The good news? There are ways to fight back against these winter sleep disruptions and give both your sleep and mental health a boost. For some proactive lifestyle changes to take during the winter months, we consulted with Vivan Chung-Easton, a mental health therapist at Blueprint, an AI Assistant company for mental health clinicians:

  • Get Natural Light During the Day: Exposure to bright natural light, especially in the morning, can help keep your circadian rhythm in check. Try opening the curtains and looking outside in the morning – even if it’s not sunny. Seeing daylight itself is better than not having access to any natural light. Also, if you’d like to purchase a light therapy box, go for it! 30 minutes in the morning should be helpful.
  • Practice Good Sleep Hygiene: Try sticking to a consistent sleep schedule and avoid screens (phone, TV, etc.) at least 30 minutes before bed.
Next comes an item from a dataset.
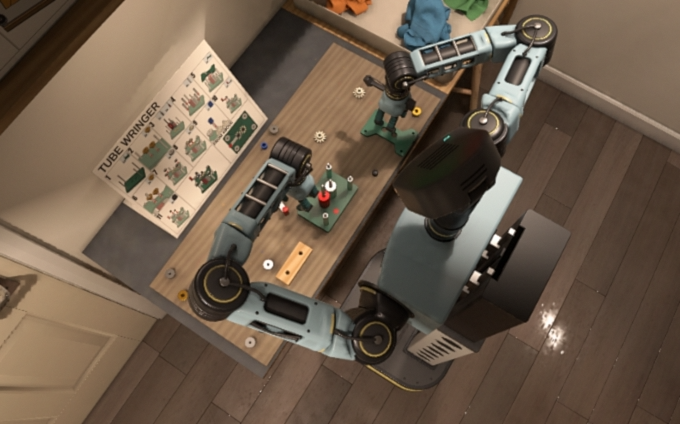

Creating a relaxing pre-sleep routine—like stretching or writing down your thoughts and to-do lists—can help calm your mind and keep you from overthinking things.
  • Exercise Regularly: Exercise can be a game-changer for both your sleep and mental health. Getting in some movement looks different for everyone, so find the type of exercise that you enjoy and fits your lifestyle – from low impact walking or yoga to high intensity training. Regularly getting your heart rate up improves sleep quality and has been proven to reduce symptoms of depression and anxiety.
  • Make Time for Relaxing Activities: Take time to relax anytime during the day, not just as you’re winding down at night.  Whether it’s recapping your day with loved ones, stretching, or doing a puzzle –  finding something that helps you relax can prevent your mind from racing when it’s time to sleep.
  • Seek Professional Help if Needed: If winter depression or sleep issues are consistently impacting your ability to get things done during the day, consider speaking with a mental health professional. 

Seeing the Light to Enjoy Winter
While winter may not be the season for long, sun-soaked days, it’s possible to find balance and embrace what the season offers without letting it negatively impact your sleep and mental health. By prioritizing light exposure, good sleep habits, and self-care, you can keep your mind and body in sync with the winter season rather than battling against it.

Winter doesn’t have to be a time of perpetual fatigue. With the right strategies, you can stay rested, maintain a positive outlook, and make the most of the season—no matter how short the days may be.